Identification & Distribution:

Uroleucon solidaginis apterae are shining reddish brown, with rows of dark hair-bearing scleroites. The antennae and legs of Uroleucon solidaginis are mainly yellowish brown with the apical parts of the femora, knees and tips of tibiae dark. Their antennae are longer than the body and the third antennal segment is as dark as the rest of the antennae. The antennal terminal process is 5.2-6.4 times the length of the base of antennal segment VI. The apical rostral segment is 1.2-1.4 times the length of the second hind tarsal segment, and bears 8 accessory hairs. There are no antesiphuncular sclerites. Both the siphunculi and cauda are black, and their siphunculi are 1.6-2.1 times as long as the cauda. The distal 25% of the siphunculi is reticulated. Uroleucon solidaginis body length ranges from 2.3 to 4.1 mm.

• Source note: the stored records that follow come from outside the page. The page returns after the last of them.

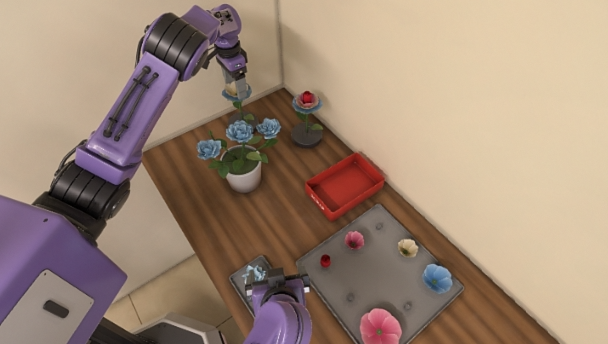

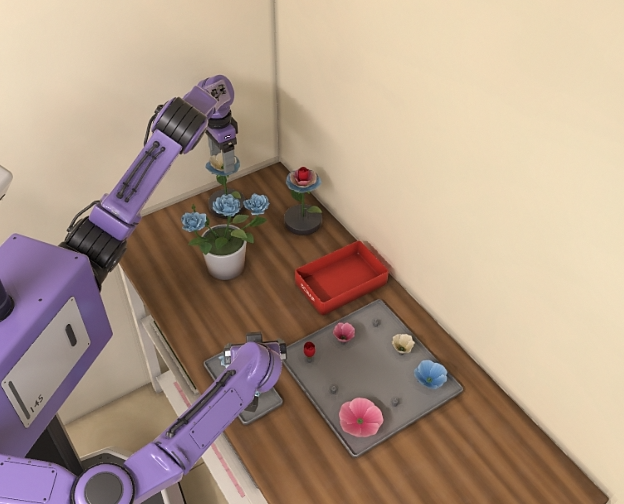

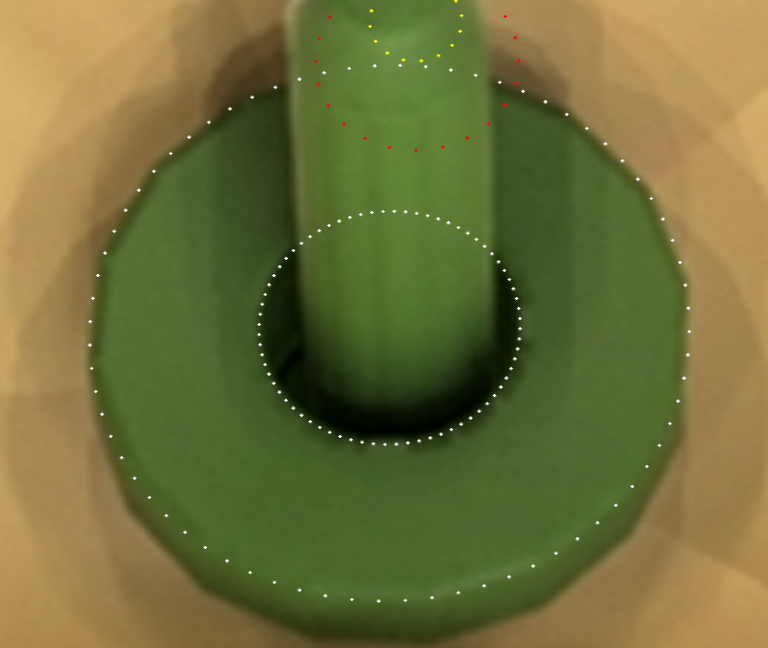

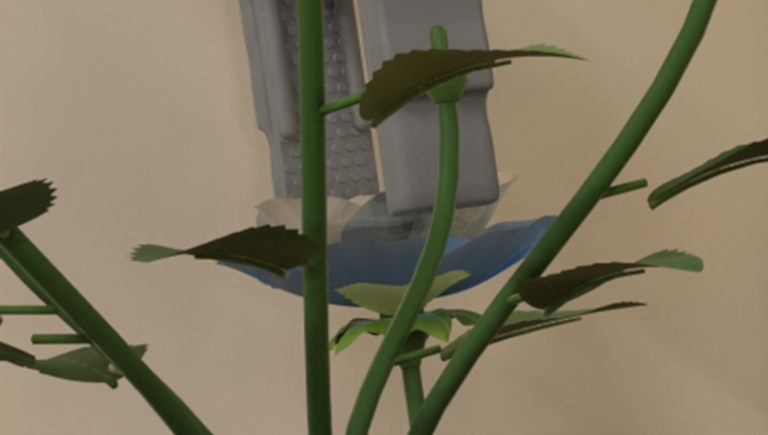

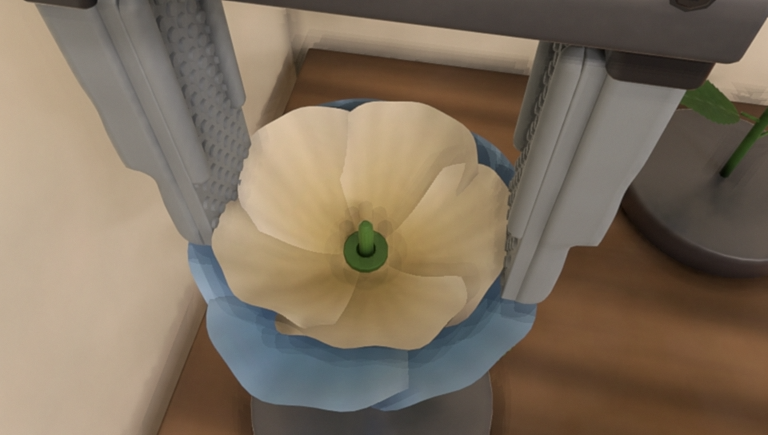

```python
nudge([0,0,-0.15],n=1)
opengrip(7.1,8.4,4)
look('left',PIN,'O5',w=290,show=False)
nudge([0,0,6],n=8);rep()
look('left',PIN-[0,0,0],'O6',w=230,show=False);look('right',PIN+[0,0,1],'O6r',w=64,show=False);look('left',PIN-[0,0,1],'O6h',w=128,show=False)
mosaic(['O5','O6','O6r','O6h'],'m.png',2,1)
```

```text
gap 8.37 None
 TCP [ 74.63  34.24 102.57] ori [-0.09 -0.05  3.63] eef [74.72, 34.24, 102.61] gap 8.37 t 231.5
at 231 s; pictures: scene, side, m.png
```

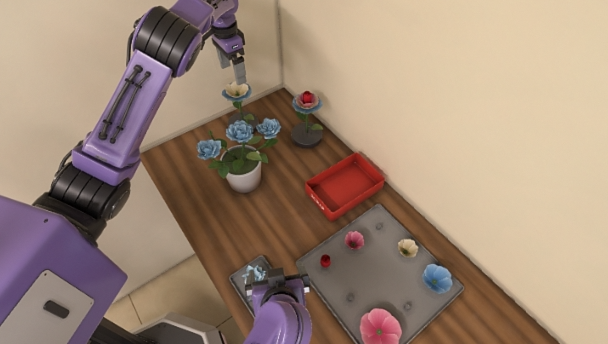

The alate viviparous female is dark red, and has completely black antennae about 1.3 times as long as the body. Immatures are bright red. The alate male is dark green, and the ovipara has the hind tibia swollen with 12-25 secondary rhinaria on antennal segment III.

The clarified slide mounts below are of adult viviparous female Uroleucon solidaginis : wingless, and winged.

Micrographs of clarified mounts by permission of Roger Blackman, copyright AWP all rights reserved.

The goldenrod aphid is found on the upper parts of goldenrod (Solidago virgaurea). It does not host alternate, but produces oviparae and green alate males in the autumn. They overwinter in the egg stage. Uroleucon solidaginis is found in Europe, Asia, north Africa and North America.


Biology & Ecology

Life cycle

We have so found the aphid Uroleucon solidaginis at two sites in Britain - at Dundreggan in Scotland and at Bedgebury Pinetum in Kent. We first found it at Dundreggan in July on a small patch of golden rod. There was only one live aphid in the colony (a fourth instar nymph) and this was reared through to the adult for identification purposes (see pictures below). Most of the colony had been parasitized.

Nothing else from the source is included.